Sorry - it seems a little vague on second read. So, the problem is I want to be able to determine if an item is on the queue for processing (simple as I can just write a linq query to check this) so I don't add duplicate items to the queue (and prevent unnecessary duplicate processing). This queue is the input to a PDF writer over a named pipe, which writes PDFs in a shared location.
Now, if an item is requested that is already on the queue, (say by my HttpHandler I've written), I want the calling request on the HttpHandler to block until that item has been processed, so I can guarantee that the task has completed, and the PDF file exists on disk, before serving it up. Hoping the context helps!
@pkiddie: Wouldn't you also want to know if the item has already been processed, too?
Yes, so what I do is check to see if the PDF exists on disk before adding the item representing it to the queue, and just serve that up if it exists
@pkiddie: I see. Could your processing part atomically try to create the file instead?

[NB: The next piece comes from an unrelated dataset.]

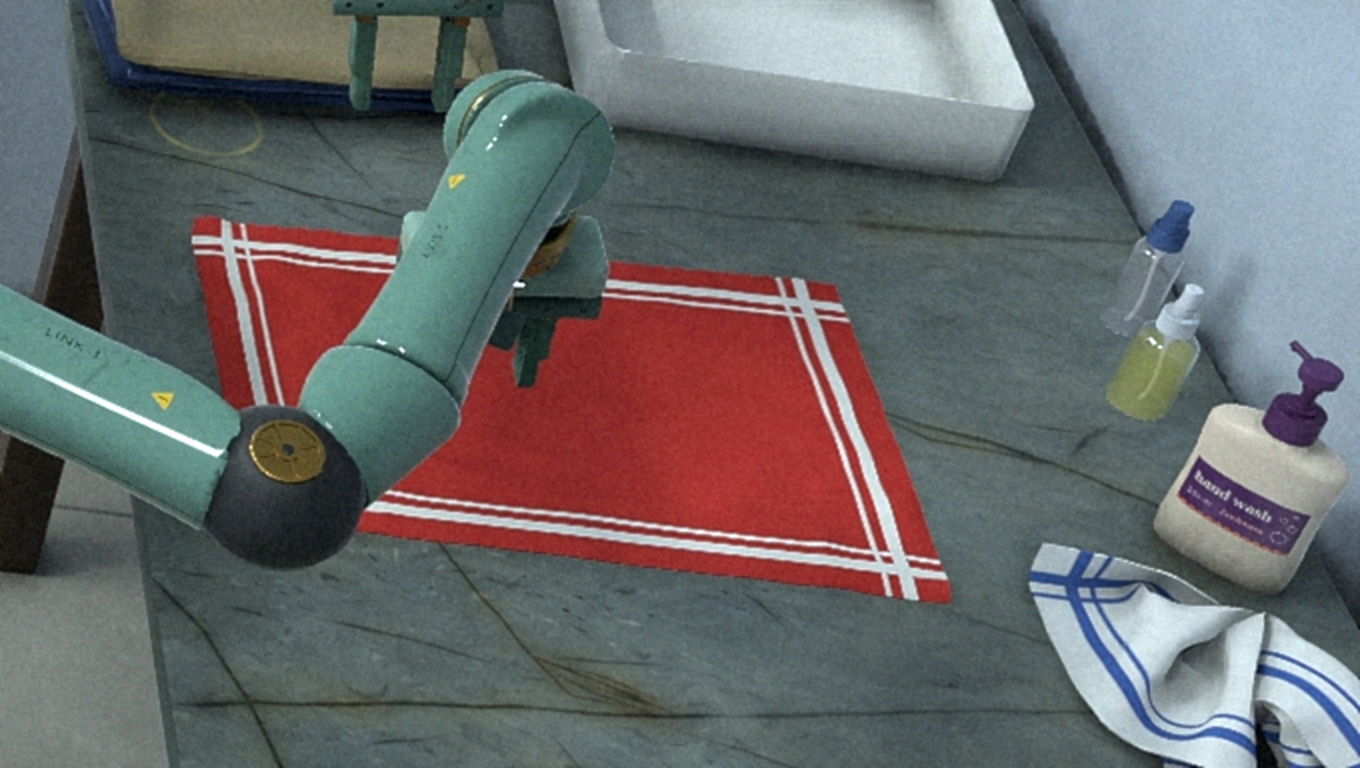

That way it wouldn't matter if the same item was on the queue several times - only one thing would try to process it, because after that the processor could say "It's either been done or in progress".
10

GetConsumingEnumerable is in fact safe to call from multiple consumers simultaneously; the enumerable only completes when the collection is marked as complete. Each item is only consumed once.

GetConsumingEnumerable is essentially equivalent to:

while (!IsCompleted)
{
  if (TryTake(out var item, Timeout.Infinite))
    yield return item;
}

plus a bit of cancellation/cleanup logic.